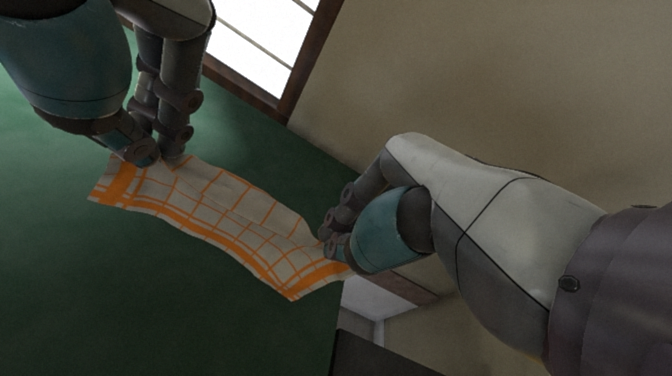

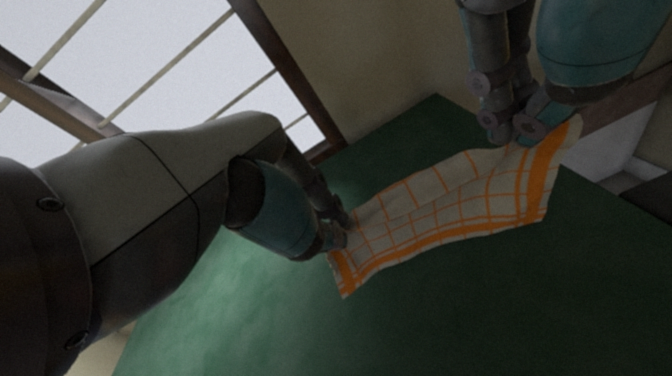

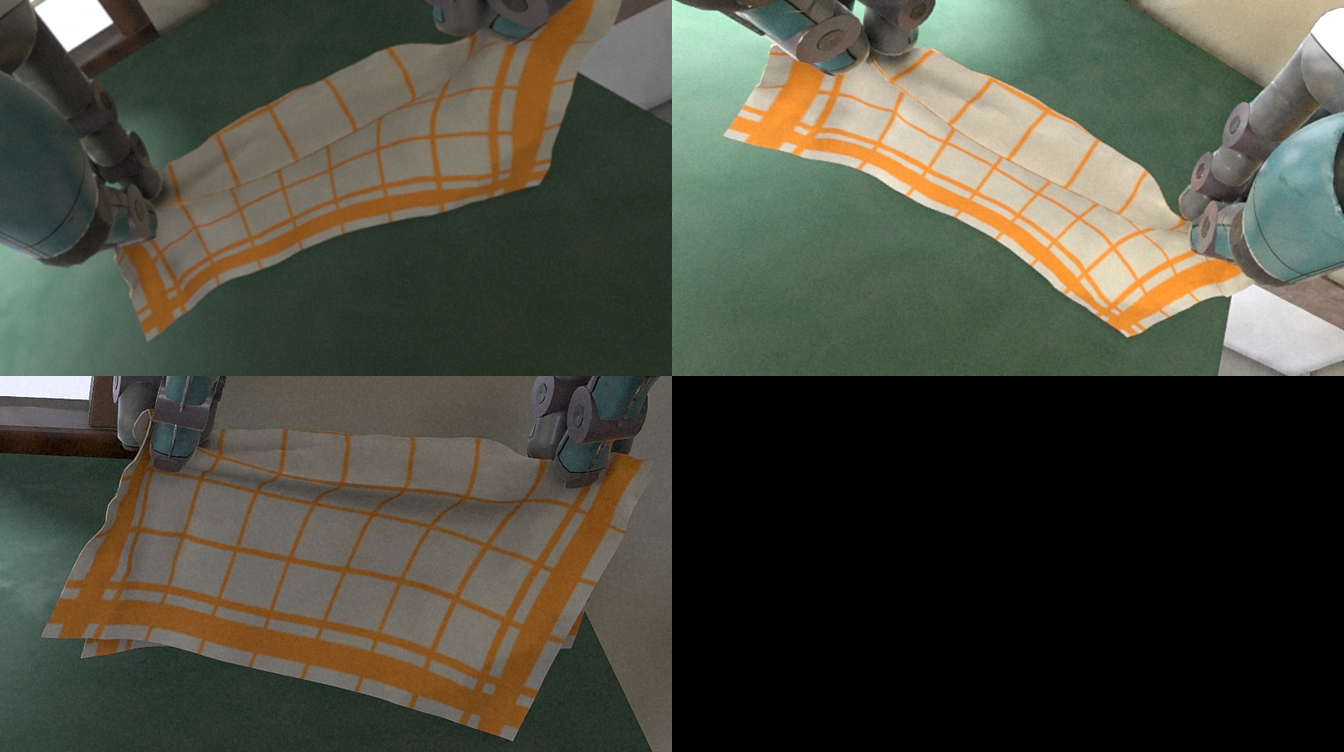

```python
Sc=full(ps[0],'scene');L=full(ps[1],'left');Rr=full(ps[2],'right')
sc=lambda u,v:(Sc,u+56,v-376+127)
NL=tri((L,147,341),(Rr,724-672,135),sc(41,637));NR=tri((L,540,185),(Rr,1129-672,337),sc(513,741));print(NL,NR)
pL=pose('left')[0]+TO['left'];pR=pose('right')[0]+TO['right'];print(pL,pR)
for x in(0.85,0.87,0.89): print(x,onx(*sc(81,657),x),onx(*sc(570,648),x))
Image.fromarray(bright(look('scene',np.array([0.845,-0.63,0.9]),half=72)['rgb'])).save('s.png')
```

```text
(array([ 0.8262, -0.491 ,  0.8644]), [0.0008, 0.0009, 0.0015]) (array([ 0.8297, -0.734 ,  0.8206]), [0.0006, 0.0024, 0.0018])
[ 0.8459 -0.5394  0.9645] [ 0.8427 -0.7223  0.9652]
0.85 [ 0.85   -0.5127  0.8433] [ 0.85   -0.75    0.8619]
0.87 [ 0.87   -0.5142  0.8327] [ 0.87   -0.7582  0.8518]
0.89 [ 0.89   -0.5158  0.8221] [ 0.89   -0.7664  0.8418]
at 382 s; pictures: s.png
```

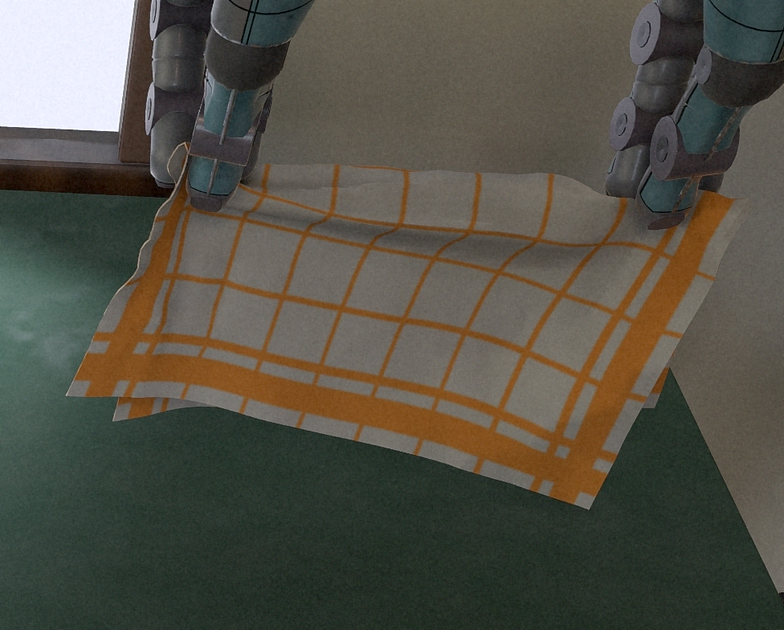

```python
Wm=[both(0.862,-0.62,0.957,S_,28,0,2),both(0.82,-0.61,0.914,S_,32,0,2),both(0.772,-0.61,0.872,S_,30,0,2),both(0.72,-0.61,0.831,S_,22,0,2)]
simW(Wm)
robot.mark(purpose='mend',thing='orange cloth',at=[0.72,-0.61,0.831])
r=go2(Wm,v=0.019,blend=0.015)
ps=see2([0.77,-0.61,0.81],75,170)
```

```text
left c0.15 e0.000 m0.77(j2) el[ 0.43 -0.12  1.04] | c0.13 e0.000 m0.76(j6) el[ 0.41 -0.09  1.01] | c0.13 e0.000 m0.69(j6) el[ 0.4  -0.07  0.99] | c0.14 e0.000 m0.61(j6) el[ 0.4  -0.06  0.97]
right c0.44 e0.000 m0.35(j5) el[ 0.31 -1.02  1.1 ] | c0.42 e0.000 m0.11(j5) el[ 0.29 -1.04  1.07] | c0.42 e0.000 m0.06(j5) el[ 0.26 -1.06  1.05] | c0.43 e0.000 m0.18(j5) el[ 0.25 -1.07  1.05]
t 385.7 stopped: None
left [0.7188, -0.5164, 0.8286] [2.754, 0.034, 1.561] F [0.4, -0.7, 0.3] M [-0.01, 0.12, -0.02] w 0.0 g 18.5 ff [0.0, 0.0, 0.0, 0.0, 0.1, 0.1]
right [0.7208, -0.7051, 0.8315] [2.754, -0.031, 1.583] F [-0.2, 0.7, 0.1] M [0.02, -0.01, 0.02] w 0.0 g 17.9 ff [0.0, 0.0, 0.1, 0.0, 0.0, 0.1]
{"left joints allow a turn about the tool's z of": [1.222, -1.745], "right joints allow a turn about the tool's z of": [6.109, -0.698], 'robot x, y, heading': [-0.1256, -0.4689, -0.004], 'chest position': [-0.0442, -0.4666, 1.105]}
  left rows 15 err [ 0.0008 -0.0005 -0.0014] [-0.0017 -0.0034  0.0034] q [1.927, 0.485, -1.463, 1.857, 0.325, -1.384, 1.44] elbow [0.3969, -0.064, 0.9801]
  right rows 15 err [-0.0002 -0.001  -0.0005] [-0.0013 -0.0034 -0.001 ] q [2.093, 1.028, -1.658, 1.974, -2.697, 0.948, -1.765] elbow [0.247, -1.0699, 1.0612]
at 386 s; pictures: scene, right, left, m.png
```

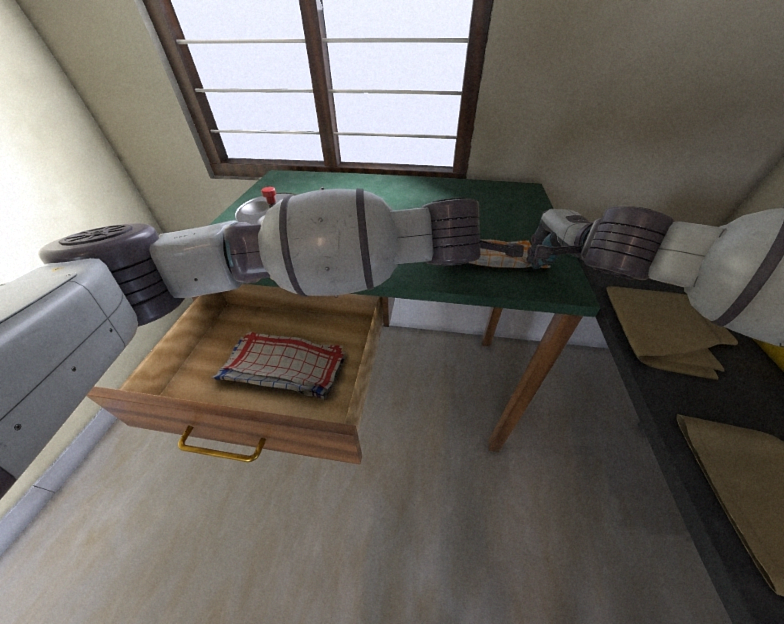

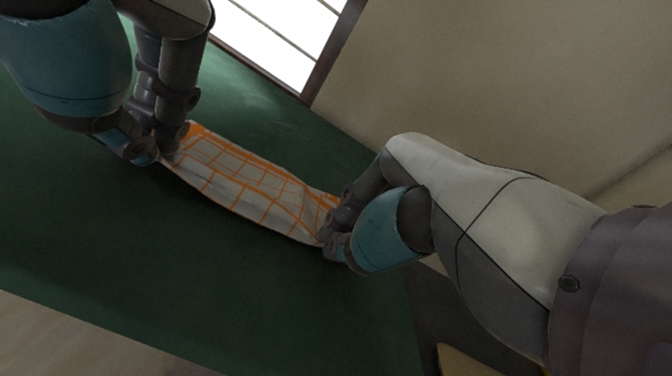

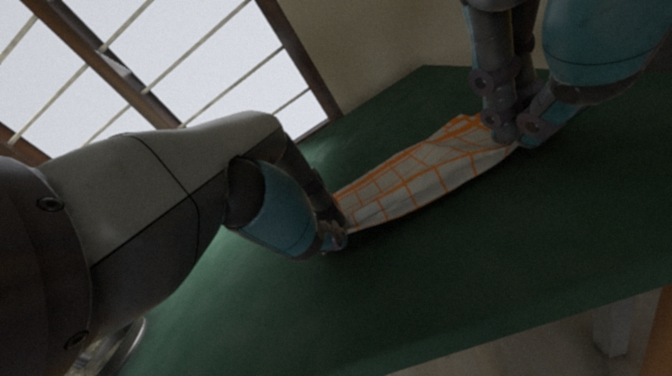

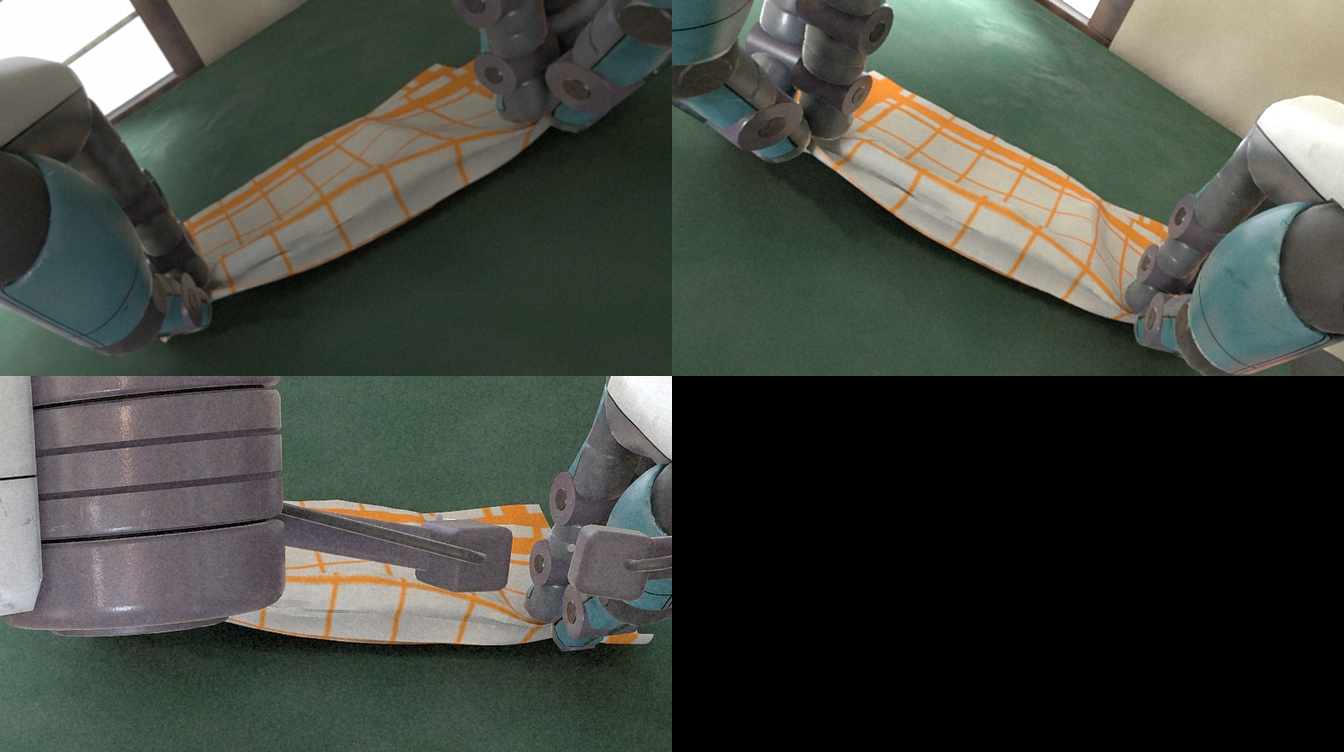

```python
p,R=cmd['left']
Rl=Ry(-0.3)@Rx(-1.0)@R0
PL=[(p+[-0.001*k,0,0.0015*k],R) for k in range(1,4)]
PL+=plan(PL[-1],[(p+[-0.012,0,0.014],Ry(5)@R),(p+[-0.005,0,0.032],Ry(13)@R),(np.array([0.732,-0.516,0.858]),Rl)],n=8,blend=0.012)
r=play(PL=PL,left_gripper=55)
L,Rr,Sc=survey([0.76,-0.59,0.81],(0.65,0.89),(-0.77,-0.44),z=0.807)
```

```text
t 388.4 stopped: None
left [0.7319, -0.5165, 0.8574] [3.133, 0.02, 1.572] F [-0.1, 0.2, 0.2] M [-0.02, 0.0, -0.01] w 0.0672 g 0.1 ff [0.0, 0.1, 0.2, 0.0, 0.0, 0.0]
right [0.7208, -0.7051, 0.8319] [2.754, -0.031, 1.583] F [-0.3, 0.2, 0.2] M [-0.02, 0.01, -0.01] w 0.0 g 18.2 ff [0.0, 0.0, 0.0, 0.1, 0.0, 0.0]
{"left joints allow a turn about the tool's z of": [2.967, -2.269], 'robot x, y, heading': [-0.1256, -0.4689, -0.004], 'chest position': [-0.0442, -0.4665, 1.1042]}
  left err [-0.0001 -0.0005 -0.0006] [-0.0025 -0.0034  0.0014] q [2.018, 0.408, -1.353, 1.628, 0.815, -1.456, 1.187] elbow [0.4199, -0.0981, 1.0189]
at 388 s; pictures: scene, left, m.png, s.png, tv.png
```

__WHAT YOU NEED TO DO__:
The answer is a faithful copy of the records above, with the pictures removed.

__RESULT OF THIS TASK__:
```python
Sc=full(ps[0],'scene');L=full(ps[1],'left');Rr=full(ps[2],'right')
sc=lambda u,v:(Sc,u+56,v-376+127)
NL=tri((L,147,341),(Rr,724-672,135),sc(41,637));NR=tri((L,540,185),(Rr,1129-672,337),sc(513,741));print(NL,NR)
pL=pose('left')[0]+TO['left'];pR=pose('right')[0]+TO['right'];print(pL,pR)
for x in(0.85,0.87,0.89): print(x,onx(*sc(81,657),x),onx(*sc(570,648),x))
Image.fromarray(bright(look('scene',np.array([0.845,-0.63,0.9]),half=72)['rgb'])).save('s.png')
```

```text
(array([ 0.8262, -0.491 ,  0.8644]), [0.0008, 0.0009, 0.0015]) (array([ 0.8297, -0.734 ,  0.8206]), [0.0006, 0.0024, 0.0018])
[ 0.8459 -0.5394  0.9645] [ 0.8427 -0.7223  0.9652]
0.85 [ 0.85   -0.5127  0.8433] [ 0.85   -0.75    0.8619]
0.87 [ 0.87   -0.5142  0.8327] [ 0.87   -0.7582  0.8518]
0.89 [ 0.89   -0.5158  0.8221] [ 0.89   -0.7664  0.8418]
at 382 s; pictures: s.png
```


```python
Wm=[both(0.862,-0.62,0.957,S_,28,0,2),both(0.82,-0.61,0.914,S_,32,0,2),both(0.772,-0.61,0.872,S_,30,0,2),both(0.72,-0.61,0.831,S_,22,0,2)]
simW(Wm)
robot.mark(purpose='mend',thing='orange cloth',at=[0.72,-0.61,0.831])
r=go2(Wm,v=0.019,blend=0.015)
ps=see2([0.77,-0.61,0.81],75,170)
```

```text
left c0.15 e0.000 m0.77(j2) el[ 0.43 -0.12  1.04] | c0.13 e0.000 m0.76(j6) el[ 0.41 -0.09  1.01] | c0.13 e0.000 m0.69(j6) el[ 0.4  -0.07  0.99] | c0.14 e0.000 m0.61(j6) el[ 0.4  -0.06  0.97]
right c0.44 e0.000 m0.35(j5) el[ 0.31 -1.02  1.1 ] | c0.42 e0.000 m0.11(j5) el[ 0.29 -1.04  1.07] | c0.42 e0.000 m0.06(j5) el[ 0.26 -1.06  1.05] | c0.43 e0.000 m0.18(j5) el[ 0.25 -1.07  1.05]
t 385.7 stopped: None
left [0.7188, -0.5164, 0.8286] [2.754, 0.034, 1.561] F [0.4, -0.7, 0.3] M [-0.01, 0.12, -0.02] w 0.0 g 18.5 ff [0.0, 0.0, 0.0, 0.0, 0.1, 0.1]
right [0.7208, -0.7051, 0.8315] [2.754, -0.031, 1.583] F [-0.2, 0.7, 0.1] M [0.02, -0.01, 0.02] w 0.0 g 17.9 ff [0.0, 0.0, 0.1, 0.0, 0.0, 0.1]
{"left joints allow a turn about the tool's z of": [1.222, -1.745], "right joints allow a turn about the tool's z of": [6.109, -0.698], 'robot x, y, heading': [-0.1256, -0.4689, -0.004], 'chest position': [-0.0442, -0.4666, 1.105]}
  left rows 15 err [ 0.0008 -0.0005 -0.0014] [-0.0017 -0.0034  0.0034] q [1.927, 0.485, -1.463, 1.857, 0.325, -1.384, 1.44] elbow [0.3969, -0.064, 0.9801]
  right rows 15 err [-0.0002 -0.001  -0.0005] [-0.0013 -0.0034 -0.001 ] q [2.093, 1.028, -1.658, 1.974, -2.697, 0.948, -1.765] elbow [0.247, -1.0699, 1.0612]
at 386 s; pictures: scene, right, left, m.png
```





```python
p,R=cmd['left']
Rl=Ry(-0.3)@Rx(-1.0)@R0
PL=[(p+[-0.001*k,0,0.0015*k],R) for k in range(1,4)]
PL+=plan(PL[-1],[(p+[-0.012,0,0.014],Ry(5)@R),(p+[-0.005,0,0.032],Ry(13)@R),(np.array([0.732,-0.516,0.858]),Rl)],n=8,blend=0.012)
r=play(PL=PL,left_gripper=55)
L,Rr,Sc=survey([0.76,-0.59,0.81],(0.65,0.89),(-0.77,-0.44),z=0.807)
```

```text
t 388.4 stopped: None
left [0.7319, -0.5165, 0.8574] [3.133, 0.02, 1.572] F [-0.1, 0.2, 0.2] M [-0.02, 0.0, -0.01] w 0.0672 g 0.1 ff [0.0, 0.1, 0.2, 0.0, 0.0, 0.0]
right [0.7208, -0.7051, 0.8319] [2.754, -0.031, 1.583] F [-0.3, 0.2, 0.2] M [-0.02, 0.01, -0.01] w 0.0 g 18.2 ff [0.0, 0.0, 0.0, 0.1, 0.0, 0.0]
{"left joints allow a turn about the tool's z of": [2.967, -2.269], 'robot x, y, heading': [-0.1256, -0.4689, -0.004], 'chest position': [-0.0442, -0.4665, 1.1042]}
  left err [-0.0001 -0.0005 -0.0006] [-0.0025 -0.0034  0.0014] q [2.018, 0.408, -1.353, 1.628, 0.815, -1.456, 1.187] elbow [0.4199, -0.0981, 1.0189]
at 388 s; pictures: scene, left, m.png, s.png, tv.png
```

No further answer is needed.